Besides large plantations, small farmers produce a part of export commodities. Since the best land and resources have been taken from them and the prices are low and fluctuating, it is nearly impossible for them to produce without wreaking ecological havoc.(81)

Thus all this export production in the South causes even more environmental problems than current agricultural practices in the North. It has been estimated that although only 30% of German imports of unrefined agricultural products come from the South, about 70% of the environmental effects directly related to their production wreak havoc in the South -- far removed from the reality of the Northern consumer.(82)
 
 
 

Industrial products

The North now imports many industrial products from the South which it used to fabricate itself. Textiles and clothes, sport shoes, toys as well as many electronic devices, electrical components and chemicals are manufactured in the South for Northern consumption. In 1970, the South produced 7.5% of all manufactured goods; in 1996, it produced 24%. In 1995, China and Taiwan combined were the biggest producers of fertilizers, steel, televisions, fridges, washing machines, cigarettes, man-made fibres and cotton cloth.(83) From 1965 to 1986, the share of manufactured goods in Southern country exports rose from 24% to 45%. Two-thirds of this went to industrialized nations. In the 80's and 90's, manufacturing output increased, on average, many percentage points higher in the South than in the North.(84)
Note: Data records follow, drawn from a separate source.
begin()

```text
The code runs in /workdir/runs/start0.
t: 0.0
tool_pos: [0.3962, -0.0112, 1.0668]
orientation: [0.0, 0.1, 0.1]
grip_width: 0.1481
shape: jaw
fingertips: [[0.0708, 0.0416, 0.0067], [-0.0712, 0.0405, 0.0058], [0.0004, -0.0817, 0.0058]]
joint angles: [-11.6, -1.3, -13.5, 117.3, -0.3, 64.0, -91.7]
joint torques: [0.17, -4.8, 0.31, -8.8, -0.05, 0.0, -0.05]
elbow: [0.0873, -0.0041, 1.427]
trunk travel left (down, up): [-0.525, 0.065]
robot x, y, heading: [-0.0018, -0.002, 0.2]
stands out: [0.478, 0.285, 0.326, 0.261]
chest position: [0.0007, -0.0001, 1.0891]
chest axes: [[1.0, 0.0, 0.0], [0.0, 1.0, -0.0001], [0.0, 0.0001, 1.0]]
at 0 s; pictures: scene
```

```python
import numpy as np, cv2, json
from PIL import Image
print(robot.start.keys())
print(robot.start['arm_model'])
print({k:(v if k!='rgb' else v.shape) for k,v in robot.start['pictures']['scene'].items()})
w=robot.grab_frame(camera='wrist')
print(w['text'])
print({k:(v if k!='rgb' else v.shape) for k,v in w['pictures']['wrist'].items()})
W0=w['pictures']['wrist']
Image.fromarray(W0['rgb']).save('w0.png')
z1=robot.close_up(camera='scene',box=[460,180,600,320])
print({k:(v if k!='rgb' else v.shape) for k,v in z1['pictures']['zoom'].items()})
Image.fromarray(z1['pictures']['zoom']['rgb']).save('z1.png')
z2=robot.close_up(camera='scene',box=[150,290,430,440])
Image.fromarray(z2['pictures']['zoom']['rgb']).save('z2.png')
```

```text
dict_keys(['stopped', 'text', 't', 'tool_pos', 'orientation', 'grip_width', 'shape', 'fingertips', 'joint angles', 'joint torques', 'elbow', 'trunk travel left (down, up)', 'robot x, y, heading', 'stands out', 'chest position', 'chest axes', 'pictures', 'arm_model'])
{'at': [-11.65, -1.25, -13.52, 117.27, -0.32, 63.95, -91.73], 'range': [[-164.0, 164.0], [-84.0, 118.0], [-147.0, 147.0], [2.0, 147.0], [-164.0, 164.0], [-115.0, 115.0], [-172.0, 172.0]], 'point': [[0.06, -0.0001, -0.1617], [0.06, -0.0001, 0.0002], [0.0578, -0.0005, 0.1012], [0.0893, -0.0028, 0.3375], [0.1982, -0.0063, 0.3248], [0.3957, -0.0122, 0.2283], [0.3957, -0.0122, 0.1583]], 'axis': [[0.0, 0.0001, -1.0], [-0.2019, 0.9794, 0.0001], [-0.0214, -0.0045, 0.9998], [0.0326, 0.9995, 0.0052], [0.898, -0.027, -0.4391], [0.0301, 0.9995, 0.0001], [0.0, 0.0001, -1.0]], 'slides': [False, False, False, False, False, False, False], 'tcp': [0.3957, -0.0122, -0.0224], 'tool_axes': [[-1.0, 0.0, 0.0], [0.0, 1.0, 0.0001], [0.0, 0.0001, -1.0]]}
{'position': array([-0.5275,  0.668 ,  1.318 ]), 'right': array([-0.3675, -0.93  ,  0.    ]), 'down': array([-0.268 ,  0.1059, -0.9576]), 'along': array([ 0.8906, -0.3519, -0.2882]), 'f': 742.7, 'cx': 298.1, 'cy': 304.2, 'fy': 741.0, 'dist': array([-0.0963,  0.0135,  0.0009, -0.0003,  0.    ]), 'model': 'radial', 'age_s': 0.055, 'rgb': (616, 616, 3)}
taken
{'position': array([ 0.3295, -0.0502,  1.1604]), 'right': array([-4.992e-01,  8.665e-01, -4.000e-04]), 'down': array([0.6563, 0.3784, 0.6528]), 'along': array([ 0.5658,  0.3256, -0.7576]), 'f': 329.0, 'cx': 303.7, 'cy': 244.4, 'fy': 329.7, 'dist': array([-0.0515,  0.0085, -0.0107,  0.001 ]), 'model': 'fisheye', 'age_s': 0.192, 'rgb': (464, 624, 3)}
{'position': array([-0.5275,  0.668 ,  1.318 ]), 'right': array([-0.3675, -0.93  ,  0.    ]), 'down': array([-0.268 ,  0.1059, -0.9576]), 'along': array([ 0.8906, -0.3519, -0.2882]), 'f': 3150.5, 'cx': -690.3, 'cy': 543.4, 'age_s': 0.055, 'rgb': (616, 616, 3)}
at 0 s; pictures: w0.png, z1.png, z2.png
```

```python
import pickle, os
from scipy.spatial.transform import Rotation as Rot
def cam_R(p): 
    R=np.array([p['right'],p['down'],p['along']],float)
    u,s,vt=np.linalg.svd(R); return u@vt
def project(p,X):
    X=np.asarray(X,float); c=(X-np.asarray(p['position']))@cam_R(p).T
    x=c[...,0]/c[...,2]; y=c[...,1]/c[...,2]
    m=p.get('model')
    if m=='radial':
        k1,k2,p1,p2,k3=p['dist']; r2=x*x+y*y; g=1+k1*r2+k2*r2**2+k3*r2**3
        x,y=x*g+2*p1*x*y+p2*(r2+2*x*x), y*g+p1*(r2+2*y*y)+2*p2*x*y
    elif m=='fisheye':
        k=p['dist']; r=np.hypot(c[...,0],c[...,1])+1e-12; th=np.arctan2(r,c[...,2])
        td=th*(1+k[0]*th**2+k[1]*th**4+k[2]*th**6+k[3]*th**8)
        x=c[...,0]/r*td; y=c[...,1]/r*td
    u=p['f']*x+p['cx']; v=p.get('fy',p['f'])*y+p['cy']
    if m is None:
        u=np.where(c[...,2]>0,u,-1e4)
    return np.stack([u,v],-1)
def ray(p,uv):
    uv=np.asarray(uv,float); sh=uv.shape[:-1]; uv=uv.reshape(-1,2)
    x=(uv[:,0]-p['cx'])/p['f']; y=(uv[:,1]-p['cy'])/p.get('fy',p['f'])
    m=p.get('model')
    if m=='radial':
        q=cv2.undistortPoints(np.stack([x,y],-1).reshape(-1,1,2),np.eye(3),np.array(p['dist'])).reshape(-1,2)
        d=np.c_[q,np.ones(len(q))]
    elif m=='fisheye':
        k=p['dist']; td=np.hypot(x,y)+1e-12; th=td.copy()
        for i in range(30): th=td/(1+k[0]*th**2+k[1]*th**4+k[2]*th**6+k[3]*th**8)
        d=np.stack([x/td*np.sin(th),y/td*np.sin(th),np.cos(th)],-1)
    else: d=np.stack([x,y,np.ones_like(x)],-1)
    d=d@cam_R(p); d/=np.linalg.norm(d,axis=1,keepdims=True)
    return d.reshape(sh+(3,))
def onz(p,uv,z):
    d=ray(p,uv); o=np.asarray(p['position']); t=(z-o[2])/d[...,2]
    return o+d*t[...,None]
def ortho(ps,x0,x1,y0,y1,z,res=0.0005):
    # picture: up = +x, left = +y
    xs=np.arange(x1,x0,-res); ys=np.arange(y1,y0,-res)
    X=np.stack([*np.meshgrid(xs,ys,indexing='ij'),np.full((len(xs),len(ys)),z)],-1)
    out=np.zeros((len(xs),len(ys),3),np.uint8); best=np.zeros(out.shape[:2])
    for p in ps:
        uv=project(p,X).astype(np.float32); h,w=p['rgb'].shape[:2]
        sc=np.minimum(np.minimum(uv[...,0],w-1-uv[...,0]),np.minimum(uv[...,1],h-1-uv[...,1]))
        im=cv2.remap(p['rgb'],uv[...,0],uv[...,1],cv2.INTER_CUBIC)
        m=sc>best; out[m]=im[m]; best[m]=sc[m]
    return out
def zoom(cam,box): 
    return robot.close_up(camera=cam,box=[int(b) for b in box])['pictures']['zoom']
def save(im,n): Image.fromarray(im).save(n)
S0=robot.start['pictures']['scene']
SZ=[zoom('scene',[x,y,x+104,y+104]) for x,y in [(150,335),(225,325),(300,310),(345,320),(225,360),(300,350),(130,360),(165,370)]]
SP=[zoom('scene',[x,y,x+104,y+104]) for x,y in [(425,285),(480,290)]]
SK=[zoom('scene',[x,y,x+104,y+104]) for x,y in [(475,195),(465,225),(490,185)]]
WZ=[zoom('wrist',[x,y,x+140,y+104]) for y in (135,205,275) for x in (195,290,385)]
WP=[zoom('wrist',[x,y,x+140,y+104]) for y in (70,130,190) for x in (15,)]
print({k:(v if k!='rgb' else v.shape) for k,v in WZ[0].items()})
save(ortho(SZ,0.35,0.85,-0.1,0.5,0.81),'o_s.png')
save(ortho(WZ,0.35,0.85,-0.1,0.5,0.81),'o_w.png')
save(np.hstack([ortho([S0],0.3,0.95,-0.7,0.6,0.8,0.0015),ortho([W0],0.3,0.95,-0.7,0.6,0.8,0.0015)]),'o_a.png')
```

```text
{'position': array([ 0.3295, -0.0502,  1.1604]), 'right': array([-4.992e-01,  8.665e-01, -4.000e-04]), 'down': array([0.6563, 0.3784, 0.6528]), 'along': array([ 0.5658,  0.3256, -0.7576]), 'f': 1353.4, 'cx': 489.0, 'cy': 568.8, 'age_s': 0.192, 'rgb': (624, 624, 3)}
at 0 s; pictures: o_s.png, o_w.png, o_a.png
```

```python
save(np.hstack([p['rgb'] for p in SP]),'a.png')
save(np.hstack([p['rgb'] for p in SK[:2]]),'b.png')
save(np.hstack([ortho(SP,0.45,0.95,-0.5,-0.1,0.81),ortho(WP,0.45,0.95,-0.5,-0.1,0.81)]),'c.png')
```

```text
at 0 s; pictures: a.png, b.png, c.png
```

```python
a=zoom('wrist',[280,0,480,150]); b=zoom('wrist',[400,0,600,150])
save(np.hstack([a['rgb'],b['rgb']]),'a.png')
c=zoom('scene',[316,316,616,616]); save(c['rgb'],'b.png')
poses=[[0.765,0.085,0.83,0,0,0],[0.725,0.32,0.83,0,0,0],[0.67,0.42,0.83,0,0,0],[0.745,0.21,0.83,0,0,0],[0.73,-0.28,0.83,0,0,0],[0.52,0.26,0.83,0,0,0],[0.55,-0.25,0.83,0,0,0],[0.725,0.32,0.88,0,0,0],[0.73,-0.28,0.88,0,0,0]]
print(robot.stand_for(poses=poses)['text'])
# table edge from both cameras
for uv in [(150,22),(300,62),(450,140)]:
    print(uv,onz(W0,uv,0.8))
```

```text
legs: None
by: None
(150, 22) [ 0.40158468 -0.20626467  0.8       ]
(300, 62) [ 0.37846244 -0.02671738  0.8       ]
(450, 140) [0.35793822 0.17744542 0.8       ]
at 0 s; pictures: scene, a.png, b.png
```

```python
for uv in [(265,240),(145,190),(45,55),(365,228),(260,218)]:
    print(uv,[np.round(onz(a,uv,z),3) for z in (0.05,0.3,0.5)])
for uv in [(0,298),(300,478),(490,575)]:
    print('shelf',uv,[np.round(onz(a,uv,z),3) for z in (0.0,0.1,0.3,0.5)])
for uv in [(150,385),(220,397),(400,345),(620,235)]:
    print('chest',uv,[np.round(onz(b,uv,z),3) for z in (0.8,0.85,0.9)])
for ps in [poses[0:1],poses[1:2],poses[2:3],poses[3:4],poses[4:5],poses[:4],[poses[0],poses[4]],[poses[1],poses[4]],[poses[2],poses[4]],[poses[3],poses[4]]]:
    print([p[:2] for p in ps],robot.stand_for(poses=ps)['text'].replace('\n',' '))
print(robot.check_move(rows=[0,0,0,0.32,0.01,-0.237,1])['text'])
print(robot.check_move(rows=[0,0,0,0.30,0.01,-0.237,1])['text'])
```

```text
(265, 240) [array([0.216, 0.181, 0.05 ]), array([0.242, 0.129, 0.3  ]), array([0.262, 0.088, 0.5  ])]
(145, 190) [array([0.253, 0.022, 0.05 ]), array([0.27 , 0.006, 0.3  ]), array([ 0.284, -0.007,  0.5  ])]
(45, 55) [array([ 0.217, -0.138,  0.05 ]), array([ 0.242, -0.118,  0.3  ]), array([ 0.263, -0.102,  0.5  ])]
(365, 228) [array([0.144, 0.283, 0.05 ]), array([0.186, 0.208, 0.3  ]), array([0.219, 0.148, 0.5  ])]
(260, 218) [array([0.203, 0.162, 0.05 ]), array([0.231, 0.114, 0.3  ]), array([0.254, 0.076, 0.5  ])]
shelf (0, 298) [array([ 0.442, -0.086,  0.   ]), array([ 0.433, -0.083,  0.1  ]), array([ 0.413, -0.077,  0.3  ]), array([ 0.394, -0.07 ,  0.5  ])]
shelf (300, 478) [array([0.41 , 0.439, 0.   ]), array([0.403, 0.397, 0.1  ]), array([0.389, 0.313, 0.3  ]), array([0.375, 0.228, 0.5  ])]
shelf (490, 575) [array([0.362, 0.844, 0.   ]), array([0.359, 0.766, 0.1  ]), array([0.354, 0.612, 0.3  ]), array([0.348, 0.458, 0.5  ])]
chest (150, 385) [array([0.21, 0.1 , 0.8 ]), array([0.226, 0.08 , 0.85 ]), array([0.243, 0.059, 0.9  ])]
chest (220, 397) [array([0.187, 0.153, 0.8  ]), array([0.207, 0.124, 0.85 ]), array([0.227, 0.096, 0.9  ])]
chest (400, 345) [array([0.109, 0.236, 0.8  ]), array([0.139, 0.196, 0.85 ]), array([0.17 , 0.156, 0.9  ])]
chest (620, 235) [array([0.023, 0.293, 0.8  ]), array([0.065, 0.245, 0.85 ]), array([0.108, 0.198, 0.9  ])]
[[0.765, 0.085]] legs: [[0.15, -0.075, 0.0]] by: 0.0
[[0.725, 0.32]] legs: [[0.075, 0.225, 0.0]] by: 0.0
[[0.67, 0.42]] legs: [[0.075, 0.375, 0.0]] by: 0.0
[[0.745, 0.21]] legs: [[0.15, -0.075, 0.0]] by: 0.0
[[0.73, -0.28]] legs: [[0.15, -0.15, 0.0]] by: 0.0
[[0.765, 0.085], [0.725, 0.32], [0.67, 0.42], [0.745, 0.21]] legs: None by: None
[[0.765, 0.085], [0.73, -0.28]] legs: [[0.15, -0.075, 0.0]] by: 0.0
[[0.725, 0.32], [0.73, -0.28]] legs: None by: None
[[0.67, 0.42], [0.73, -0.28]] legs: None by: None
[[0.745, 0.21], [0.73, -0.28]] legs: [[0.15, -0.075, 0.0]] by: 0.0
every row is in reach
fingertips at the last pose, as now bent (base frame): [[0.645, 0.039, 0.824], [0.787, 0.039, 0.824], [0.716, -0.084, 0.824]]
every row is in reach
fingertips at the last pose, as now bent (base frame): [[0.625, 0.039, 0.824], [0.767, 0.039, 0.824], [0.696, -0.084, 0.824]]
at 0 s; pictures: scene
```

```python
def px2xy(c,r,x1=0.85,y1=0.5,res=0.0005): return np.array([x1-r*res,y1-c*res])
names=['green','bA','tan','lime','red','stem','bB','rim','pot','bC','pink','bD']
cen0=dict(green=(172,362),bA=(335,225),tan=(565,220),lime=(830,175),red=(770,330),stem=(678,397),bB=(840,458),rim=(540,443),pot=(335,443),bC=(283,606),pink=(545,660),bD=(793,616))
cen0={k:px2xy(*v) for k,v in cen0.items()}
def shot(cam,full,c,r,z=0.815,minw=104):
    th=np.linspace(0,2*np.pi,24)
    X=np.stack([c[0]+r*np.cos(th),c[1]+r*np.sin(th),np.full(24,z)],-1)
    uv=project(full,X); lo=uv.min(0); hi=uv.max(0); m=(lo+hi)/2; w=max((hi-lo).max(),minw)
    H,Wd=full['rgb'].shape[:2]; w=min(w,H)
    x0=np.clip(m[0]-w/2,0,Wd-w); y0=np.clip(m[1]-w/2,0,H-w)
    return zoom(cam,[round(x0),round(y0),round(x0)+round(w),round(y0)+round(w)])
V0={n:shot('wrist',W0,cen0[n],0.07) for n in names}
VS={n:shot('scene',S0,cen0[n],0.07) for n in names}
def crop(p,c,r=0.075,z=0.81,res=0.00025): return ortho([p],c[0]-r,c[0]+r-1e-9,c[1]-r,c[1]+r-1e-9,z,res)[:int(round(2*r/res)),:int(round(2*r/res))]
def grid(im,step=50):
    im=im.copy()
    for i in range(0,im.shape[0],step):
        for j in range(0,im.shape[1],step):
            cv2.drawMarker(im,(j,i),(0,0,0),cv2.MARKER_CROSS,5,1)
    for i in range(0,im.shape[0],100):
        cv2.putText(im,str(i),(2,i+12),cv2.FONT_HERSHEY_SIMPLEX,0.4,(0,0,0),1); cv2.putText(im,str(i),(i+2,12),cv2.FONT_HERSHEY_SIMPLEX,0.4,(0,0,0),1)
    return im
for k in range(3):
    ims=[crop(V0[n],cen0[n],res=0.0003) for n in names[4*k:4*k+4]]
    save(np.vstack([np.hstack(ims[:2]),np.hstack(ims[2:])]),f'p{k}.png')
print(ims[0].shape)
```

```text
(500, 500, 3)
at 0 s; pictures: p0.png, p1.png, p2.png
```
Some branches of industry have all but disappeared in the North. In a period of 35 years, 90% of jobs in the West German clothing manufacturing industry was lost. In East Germany, the same loss took only five years.(85)

When production for the Northern consumption happens in the South, it is in many cases because of migration: In order to maximise profits, Northern transnational corporations (TNCs) have "migrated" to the South where they benefit from cheaper labour and raw materials. However, in many other cases, the reason for relocation is that the production has just shifted out: one company has stopped production of certain goods and buyers have to look somewhere else which gives expansion opportunities for another transnational or domestic company in the South.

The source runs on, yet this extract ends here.